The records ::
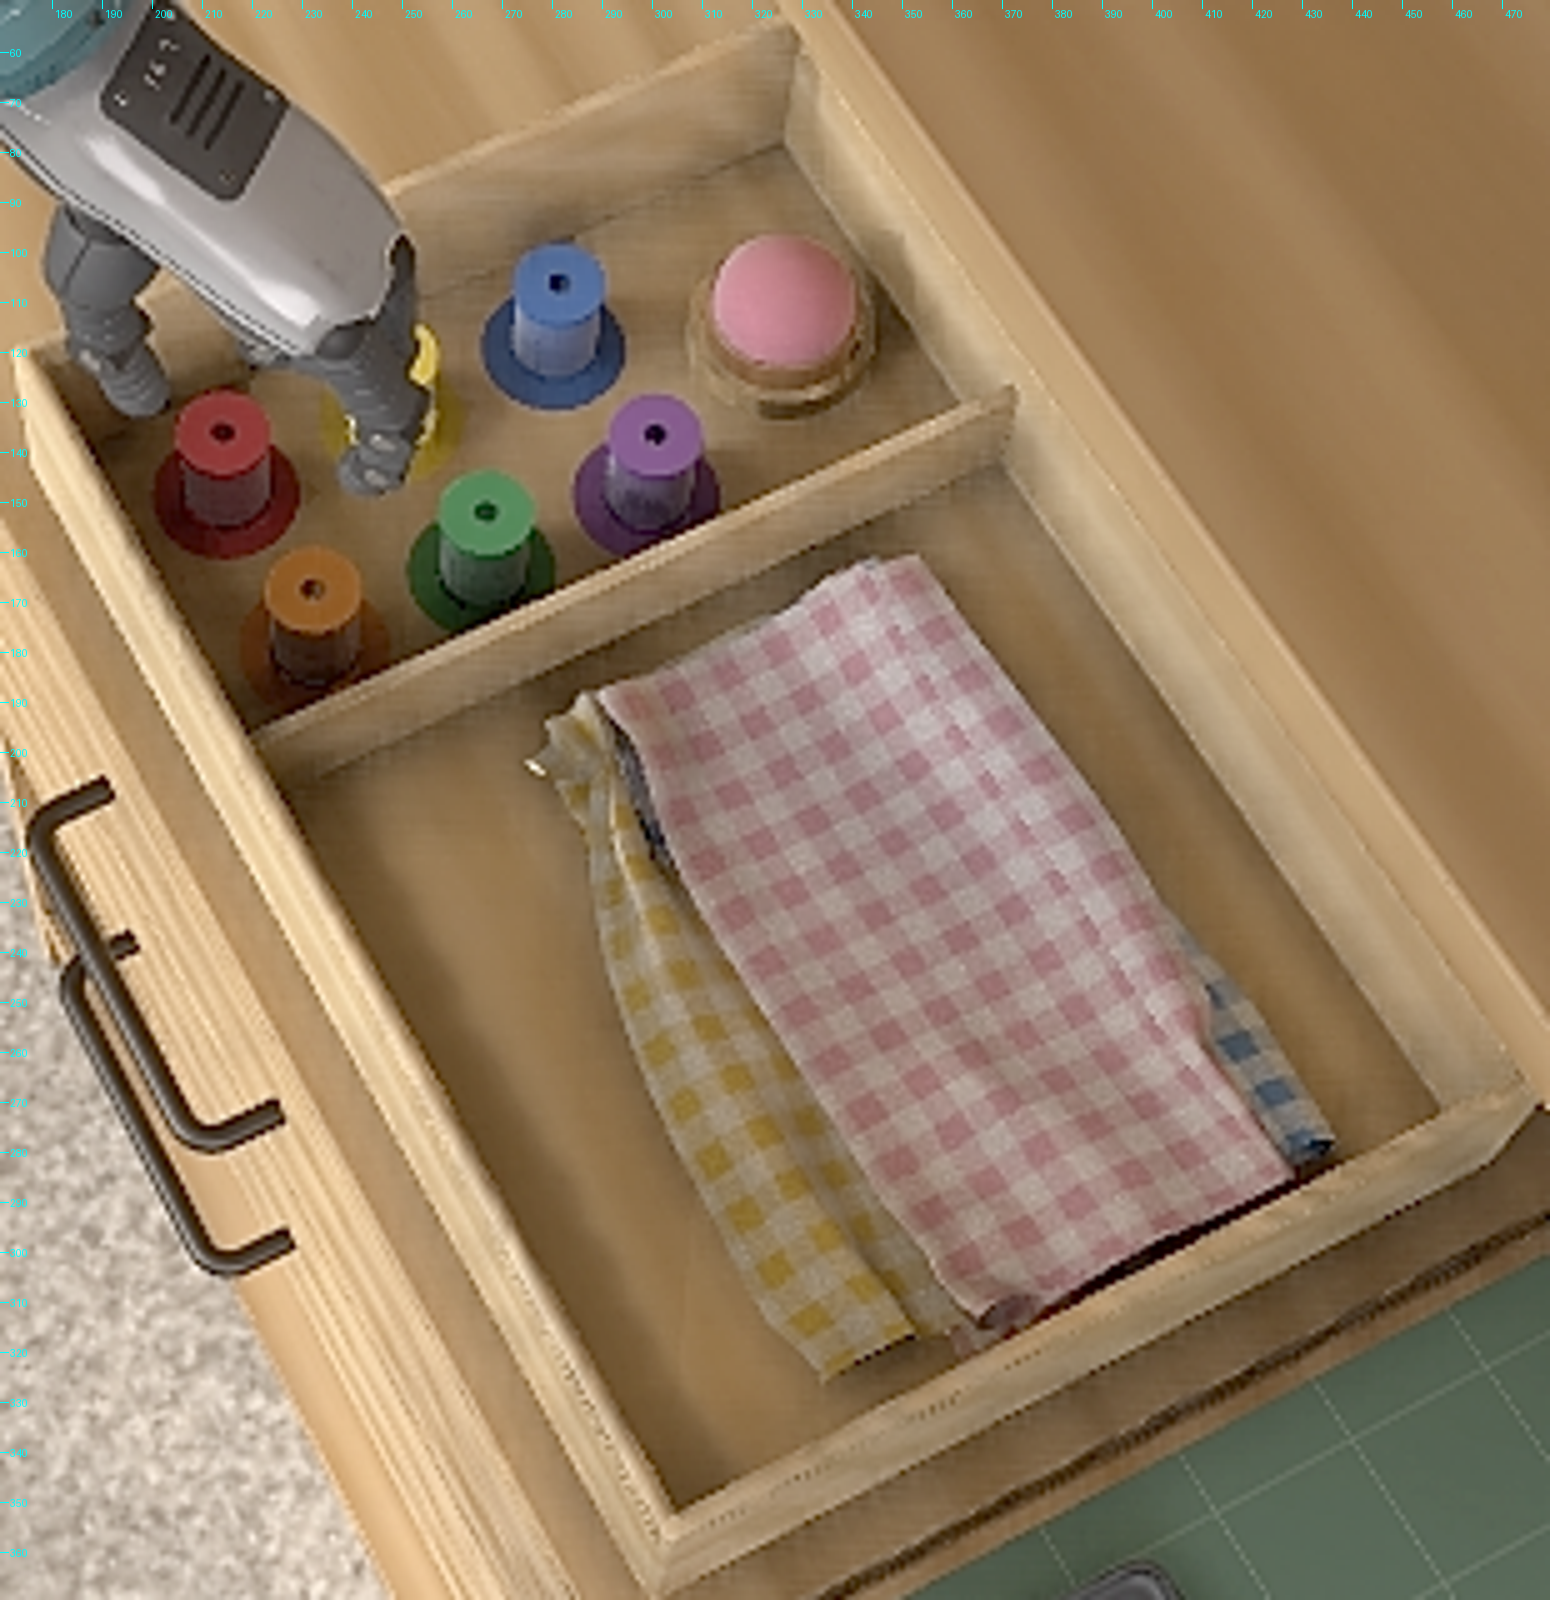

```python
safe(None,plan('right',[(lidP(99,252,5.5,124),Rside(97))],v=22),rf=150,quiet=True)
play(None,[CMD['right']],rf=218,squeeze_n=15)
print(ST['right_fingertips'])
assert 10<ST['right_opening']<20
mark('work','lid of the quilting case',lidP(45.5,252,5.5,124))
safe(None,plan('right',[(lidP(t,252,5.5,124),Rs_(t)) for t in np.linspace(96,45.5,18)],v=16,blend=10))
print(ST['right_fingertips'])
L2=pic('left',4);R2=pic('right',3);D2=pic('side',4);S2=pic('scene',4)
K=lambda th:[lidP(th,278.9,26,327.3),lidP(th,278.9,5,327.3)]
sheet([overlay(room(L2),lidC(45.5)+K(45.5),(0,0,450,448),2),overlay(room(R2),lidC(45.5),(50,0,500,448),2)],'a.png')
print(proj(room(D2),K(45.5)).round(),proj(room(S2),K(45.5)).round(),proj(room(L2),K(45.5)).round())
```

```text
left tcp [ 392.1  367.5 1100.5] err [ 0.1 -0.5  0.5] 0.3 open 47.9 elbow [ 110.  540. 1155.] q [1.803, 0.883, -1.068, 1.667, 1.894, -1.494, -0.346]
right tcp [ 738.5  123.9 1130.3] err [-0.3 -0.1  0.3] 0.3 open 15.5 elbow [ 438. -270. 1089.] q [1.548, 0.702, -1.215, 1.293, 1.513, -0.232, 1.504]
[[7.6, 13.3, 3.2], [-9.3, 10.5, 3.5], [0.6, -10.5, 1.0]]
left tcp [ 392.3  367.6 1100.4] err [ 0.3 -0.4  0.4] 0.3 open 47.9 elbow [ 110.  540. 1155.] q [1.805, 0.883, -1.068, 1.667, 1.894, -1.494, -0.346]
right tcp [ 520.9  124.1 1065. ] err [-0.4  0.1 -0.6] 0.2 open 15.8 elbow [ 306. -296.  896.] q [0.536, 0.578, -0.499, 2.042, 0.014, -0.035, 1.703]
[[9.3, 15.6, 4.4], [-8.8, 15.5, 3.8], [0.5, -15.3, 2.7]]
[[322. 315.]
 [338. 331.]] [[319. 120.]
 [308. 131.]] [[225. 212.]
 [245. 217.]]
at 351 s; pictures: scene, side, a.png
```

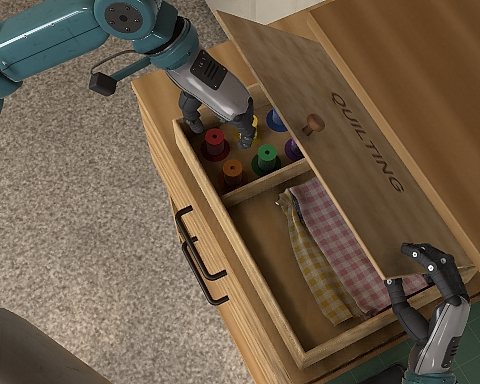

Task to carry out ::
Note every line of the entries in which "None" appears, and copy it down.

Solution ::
safe(None,plan('right',[(lidP(99,252,5.5,124),Rside(97))],v=22),rf=150,quiet=True)
play(None,[CMD['right']],rf=218,squeeze_n=15)
safe(None,plan('right',[(lidP(t,252,5.5,124),Rs_(t)) for t in np.linspace(96,45.5,18)],v=16,blend=10))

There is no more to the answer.